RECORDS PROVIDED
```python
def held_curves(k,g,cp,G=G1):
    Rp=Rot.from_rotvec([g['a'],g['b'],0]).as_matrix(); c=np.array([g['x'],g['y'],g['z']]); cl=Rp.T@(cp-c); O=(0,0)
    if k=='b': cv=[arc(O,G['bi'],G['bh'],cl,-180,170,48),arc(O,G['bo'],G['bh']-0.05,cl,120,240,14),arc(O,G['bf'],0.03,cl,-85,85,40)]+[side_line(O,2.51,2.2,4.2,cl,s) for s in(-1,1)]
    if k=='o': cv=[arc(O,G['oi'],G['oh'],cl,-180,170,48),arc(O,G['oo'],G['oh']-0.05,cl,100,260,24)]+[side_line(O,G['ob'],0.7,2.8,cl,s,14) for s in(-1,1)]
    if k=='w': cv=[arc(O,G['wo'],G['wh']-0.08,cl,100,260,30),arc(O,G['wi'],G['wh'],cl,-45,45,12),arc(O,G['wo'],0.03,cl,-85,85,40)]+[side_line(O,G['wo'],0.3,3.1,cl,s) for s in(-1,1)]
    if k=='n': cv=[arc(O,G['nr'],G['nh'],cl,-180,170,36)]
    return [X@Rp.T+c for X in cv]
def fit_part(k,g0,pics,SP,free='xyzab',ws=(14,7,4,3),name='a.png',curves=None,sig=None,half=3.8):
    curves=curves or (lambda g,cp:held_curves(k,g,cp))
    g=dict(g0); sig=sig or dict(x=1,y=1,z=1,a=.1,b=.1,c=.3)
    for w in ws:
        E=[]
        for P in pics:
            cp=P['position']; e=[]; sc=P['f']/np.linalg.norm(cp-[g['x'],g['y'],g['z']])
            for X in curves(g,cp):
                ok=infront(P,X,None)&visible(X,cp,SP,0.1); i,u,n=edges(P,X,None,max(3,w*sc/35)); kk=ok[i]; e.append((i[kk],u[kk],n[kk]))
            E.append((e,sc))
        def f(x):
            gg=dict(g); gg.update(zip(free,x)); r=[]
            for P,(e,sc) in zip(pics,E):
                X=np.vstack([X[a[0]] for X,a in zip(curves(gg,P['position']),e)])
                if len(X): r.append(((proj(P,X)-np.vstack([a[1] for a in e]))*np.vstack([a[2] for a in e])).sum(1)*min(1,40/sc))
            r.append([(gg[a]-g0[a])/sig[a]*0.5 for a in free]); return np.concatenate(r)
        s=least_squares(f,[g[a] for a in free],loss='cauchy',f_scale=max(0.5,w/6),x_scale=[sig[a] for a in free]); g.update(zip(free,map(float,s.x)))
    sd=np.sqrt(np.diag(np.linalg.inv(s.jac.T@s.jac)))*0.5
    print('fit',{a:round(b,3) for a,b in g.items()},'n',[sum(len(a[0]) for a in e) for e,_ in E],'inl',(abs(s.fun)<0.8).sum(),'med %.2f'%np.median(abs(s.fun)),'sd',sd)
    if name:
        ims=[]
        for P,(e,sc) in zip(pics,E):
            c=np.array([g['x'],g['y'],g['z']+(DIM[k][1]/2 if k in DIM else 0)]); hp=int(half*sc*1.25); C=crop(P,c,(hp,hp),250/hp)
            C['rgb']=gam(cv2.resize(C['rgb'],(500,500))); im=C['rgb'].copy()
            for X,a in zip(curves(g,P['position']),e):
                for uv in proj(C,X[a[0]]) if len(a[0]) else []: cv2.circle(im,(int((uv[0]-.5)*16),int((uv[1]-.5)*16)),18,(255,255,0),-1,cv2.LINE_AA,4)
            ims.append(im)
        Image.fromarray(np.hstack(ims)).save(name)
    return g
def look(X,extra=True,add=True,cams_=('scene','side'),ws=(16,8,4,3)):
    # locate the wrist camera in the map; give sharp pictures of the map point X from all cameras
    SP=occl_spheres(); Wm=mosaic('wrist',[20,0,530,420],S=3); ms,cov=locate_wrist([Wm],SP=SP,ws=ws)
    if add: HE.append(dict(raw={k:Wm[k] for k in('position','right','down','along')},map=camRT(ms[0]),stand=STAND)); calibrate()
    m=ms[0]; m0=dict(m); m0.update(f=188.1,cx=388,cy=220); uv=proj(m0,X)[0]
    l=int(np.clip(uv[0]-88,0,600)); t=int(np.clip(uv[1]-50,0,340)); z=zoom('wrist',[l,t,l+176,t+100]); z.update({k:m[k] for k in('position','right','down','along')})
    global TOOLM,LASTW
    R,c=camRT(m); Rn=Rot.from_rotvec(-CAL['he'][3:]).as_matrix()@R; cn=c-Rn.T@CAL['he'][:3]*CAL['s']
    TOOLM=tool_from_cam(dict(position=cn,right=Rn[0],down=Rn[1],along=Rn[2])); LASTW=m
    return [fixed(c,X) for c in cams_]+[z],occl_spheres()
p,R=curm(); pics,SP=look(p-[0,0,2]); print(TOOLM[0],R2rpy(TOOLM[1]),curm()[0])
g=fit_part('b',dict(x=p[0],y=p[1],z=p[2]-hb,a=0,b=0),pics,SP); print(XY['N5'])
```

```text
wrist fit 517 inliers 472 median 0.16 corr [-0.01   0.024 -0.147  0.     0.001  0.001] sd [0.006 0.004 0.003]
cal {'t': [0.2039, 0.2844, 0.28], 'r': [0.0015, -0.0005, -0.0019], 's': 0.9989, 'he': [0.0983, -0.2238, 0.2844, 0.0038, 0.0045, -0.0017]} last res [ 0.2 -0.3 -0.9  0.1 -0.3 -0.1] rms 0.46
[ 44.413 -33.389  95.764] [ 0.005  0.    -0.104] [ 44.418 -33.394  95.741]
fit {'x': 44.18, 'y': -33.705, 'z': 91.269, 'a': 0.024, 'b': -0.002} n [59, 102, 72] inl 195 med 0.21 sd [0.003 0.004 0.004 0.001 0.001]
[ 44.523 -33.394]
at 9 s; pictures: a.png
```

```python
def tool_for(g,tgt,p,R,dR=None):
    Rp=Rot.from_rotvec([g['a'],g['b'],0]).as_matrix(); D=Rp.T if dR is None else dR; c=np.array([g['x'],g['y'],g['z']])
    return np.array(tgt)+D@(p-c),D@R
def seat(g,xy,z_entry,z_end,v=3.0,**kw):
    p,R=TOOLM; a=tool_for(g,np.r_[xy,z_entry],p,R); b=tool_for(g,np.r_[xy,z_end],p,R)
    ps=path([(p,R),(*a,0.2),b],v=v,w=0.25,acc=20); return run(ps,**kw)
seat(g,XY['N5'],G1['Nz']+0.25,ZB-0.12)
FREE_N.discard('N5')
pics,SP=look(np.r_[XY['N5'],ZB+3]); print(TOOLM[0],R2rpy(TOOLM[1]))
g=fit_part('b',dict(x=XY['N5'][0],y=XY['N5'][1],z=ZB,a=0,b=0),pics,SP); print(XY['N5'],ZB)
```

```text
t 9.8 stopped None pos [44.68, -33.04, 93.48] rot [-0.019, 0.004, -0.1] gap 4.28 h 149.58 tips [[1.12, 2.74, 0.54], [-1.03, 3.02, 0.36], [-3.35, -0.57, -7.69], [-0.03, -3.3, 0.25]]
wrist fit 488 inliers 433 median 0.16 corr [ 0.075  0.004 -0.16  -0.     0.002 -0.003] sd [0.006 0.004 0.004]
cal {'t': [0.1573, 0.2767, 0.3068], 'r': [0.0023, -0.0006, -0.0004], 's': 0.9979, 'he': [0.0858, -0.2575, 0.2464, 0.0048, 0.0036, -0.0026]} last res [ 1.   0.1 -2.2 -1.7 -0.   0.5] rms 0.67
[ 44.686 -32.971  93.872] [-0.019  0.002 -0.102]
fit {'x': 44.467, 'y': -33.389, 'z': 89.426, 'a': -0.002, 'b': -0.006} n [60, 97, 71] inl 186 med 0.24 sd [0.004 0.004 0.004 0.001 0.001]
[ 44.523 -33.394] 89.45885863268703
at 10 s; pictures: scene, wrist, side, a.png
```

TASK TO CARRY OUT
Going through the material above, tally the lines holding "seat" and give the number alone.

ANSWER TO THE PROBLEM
2